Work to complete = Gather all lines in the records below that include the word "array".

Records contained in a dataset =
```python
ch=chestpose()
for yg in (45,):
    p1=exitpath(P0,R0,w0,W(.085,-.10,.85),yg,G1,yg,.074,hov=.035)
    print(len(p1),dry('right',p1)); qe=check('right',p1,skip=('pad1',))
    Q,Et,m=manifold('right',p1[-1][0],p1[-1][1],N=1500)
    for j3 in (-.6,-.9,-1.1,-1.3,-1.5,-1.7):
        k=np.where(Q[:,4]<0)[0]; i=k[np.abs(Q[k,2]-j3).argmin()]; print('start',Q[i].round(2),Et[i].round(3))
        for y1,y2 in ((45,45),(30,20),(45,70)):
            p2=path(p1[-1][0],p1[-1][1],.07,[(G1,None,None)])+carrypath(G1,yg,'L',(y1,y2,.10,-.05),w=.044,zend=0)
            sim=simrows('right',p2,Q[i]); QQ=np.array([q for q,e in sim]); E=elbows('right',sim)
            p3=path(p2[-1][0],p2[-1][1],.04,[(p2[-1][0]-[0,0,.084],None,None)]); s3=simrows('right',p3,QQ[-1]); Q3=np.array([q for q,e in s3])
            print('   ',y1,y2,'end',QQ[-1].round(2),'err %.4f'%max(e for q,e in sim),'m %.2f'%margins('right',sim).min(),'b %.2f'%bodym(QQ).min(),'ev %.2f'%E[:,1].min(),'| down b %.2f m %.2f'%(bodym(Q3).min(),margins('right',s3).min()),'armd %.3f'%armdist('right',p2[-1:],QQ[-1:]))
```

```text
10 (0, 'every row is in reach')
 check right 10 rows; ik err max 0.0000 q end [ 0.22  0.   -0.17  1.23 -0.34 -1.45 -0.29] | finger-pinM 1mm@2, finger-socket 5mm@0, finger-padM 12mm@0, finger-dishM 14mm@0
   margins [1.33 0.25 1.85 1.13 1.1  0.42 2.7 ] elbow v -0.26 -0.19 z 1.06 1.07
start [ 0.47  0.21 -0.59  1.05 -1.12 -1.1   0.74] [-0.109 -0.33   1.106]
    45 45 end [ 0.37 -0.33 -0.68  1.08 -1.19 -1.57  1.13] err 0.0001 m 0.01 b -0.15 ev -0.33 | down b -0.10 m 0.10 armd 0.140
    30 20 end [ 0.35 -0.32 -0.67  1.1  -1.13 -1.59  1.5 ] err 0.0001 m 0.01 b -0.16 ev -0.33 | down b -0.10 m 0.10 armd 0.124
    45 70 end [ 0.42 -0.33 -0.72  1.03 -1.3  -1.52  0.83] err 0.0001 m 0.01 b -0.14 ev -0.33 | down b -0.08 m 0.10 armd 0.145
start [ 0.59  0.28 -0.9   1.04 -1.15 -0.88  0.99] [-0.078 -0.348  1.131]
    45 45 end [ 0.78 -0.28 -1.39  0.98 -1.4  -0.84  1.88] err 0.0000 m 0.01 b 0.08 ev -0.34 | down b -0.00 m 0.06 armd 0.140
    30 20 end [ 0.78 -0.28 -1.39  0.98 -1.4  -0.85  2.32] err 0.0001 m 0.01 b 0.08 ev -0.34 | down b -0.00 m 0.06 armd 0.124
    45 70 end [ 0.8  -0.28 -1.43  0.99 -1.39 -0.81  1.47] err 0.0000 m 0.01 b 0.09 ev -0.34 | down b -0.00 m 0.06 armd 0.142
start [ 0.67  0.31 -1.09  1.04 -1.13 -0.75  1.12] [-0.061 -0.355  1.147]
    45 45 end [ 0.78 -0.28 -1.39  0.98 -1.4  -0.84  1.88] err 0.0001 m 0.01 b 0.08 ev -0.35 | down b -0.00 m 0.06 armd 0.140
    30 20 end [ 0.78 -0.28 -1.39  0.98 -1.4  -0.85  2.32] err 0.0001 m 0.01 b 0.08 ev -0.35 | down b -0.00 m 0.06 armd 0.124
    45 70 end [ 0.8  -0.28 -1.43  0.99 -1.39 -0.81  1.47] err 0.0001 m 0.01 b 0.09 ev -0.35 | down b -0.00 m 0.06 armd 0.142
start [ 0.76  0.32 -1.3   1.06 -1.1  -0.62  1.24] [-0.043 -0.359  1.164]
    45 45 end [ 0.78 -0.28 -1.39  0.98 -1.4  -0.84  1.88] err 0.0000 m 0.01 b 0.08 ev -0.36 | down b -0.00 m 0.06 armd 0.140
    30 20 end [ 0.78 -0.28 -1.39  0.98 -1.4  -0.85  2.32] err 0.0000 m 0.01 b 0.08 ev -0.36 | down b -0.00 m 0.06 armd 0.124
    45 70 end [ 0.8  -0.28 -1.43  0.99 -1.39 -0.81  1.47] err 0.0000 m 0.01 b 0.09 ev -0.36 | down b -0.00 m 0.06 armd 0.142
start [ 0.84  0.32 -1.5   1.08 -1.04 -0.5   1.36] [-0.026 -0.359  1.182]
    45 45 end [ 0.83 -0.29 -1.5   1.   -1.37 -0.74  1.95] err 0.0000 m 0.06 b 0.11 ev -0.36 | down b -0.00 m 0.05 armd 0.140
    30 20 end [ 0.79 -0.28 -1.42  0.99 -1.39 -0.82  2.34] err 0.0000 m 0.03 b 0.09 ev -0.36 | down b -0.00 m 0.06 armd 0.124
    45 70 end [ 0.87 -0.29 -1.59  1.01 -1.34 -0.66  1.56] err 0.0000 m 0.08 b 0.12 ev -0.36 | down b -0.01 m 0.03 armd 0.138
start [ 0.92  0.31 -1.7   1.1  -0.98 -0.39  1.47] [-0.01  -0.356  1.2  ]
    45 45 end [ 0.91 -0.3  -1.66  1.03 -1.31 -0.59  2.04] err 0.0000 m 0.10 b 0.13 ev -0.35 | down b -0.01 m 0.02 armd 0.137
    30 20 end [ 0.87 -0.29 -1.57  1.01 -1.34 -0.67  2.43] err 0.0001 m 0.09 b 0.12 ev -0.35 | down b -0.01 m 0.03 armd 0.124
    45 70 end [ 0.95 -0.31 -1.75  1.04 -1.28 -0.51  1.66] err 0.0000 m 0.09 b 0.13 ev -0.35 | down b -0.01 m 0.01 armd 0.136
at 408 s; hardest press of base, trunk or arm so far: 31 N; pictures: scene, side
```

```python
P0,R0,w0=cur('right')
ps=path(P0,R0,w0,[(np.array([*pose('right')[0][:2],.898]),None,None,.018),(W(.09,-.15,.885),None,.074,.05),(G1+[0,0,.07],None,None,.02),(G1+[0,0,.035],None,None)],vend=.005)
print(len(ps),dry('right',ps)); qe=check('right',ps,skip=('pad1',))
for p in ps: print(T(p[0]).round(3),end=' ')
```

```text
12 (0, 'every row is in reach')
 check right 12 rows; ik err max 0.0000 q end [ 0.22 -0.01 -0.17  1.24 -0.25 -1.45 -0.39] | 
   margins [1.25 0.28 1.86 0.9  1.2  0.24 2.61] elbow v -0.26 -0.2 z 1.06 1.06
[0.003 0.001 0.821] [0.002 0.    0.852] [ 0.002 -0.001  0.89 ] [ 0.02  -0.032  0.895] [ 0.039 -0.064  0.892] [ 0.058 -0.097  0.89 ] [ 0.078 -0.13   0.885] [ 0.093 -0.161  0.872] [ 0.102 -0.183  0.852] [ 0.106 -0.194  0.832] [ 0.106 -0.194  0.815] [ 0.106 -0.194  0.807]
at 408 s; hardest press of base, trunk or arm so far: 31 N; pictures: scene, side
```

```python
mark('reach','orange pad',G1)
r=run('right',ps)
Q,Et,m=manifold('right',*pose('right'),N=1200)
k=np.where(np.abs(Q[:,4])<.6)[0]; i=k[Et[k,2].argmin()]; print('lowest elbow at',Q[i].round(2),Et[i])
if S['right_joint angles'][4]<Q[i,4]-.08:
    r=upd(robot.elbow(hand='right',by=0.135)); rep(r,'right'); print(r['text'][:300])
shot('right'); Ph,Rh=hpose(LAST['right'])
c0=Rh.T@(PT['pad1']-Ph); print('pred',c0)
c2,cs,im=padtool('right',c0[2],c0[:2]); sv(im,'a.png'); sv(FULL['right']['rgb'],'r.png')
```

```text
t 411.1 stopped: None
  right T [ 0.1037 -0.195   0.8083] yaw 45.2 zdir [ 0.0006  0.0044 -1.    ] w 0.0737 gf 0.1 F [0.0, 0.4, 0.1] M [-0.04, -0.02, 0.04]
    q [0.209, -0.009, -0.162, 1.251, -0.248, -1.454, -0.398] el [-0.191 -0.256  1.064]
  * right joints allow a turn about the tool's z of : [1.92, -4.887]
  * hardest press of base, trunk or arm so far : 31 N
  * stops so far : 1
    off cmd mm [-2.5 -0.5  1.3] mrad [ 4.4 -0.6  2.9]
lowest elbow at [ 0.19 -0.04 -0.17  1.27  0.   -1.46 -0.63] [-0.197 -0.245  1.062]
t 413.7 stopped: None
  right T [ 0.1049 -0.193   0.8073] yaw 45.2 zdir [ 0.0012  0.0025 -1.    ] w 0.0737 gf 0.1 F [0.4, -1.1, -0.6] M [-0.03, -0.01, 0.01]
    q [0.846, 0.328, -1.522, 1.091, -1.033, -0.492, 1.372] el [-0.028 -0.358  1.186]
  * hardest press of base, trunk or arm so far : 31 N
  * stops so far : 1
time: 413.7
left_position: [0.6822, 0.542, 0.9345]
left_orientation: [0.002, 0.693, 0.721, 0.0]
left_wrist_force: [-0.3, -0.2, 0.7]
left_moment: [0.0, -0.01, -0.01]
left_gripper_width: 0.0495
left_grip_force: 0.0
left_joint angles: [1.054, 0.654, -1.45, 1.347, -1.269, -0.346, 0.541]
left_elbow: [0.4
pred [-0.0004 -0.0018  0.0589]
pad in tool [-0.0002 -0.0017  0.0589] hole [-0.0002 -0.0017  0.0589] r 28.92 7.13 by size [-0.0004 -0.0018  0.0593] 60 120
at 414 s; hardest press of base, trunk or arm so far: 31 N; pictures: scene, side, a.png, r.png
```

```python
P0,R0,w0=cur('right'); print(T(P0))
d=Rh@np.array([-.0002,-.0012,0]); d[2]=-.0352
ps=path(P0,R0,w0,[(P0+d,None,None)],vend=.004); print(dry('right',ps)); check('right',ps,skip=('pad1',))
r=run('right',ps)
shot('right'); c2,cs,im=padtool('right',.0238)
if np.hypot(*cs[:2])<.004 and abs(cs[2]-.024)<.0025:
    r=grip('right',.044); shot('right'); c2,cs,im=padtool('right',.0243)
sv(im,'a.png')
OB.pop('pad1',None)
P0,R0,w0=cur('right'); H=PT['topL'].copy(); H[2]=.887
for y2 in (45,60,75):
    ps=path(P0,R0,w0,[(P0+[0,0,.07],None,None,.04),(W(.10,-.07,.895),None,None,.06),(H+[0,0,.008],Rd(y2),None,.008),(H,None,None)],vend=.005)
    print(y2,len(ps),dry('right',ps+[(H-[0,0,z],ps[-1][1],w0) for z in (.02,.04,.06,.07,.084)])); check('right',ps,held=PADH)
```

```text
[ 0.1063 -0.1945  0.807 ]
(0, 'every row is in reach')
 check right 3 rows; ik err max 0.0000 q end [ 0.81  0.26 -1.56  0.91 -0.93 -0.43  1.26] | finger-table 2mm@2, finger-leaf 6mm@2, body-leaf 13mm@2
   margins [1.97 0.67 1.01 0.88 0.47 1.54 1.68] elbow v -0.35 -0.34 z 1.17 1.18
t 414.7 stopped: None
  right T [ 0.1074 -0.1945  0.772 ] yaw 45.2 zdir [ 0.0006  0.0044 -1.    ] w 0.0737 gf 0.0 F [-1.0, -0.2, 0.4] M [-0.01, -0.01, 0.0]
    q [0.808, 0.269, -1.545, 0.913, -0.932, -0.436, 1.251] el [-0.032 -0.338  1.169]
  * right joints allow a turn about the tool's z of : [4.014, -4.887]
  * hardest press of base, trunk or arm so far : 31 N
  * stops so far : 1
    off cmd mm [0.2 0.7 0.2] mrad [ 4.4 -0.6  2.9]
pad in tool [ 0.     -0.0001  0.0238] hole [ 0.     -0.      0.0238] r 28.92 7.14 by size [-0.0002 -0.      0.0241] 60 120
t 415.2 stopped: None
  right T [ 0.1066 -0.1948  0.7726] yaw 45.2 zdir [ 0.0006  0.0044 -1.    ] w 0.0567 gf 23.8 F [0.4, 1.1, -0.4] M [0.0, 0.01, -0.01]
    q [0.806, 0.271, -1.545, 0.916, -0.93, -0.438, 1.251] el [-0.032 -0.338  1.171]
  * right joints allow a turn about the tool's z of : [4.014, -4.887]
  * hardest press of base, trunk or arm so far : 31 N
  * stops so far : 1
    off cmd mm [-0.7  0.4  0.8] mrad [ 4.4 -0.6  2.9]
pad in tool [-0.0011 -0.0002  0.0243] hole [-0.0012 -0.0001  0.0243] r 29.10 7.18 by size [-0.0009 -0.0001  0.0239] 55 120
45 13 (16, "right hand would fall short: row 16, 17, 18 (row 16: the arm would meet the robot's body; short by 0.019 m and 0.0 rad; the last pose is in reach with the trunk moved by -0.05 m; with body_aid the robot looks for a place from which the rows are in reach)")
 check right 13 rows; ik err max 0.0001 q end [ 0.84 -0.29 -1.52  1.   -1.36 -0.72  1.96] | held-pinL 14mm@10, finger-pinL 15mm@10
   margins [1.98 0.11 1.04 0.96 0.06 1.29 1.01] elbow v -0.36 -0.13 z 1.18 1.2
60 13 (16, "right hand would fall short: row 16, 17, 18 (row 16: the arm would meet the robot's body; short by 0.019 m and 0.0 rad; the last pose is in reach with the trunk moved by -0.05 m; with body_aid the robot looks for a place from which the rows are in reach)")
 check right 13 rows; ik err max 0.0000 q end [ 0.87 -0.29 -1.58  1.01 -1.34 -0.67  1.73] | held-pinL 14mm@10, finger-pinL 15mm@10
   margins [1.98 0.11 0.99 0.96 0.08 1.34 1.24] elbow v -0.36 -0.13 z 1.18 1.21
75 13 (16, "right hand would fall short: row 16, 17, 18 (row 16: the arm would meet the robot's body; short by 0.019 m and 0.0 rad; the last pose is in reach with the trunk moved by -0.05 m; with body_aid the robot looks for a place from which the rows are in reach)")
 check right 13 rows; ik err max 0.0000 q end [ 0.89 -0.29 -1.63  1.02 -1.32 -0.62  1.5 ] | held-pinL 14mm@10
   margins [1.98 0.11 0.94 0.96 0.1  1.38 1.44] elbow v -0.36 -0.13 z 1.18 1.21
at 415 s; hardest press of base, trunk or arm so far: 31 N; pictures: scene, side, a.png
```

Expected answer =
            sim=simrows('right',p2,Q[i]); QQ=np.array([q for q,e in sim]); E=elbows('right',sim)
            p3=path(p2[-1][0],p2[-1][1],.04,[(p2[-1][0]-[0,0,.084],None,None)]); s3=simrows('right',p3,QQ[-1]); Q3=np.array([q for q,e in s3])
ps=path(P0,R0,w0,[(np.array([*pose('right')[0][:2],.898]),None,None,.018),(W(.09,-.15,.885),None,.074,.05),(G1+[0,0,.07],None,None,.02),(G1+[0,0,.035],None,None)],vend=.005)
d=Rh@np.array([-.0002,-.0012,0]); d[2]=-.0352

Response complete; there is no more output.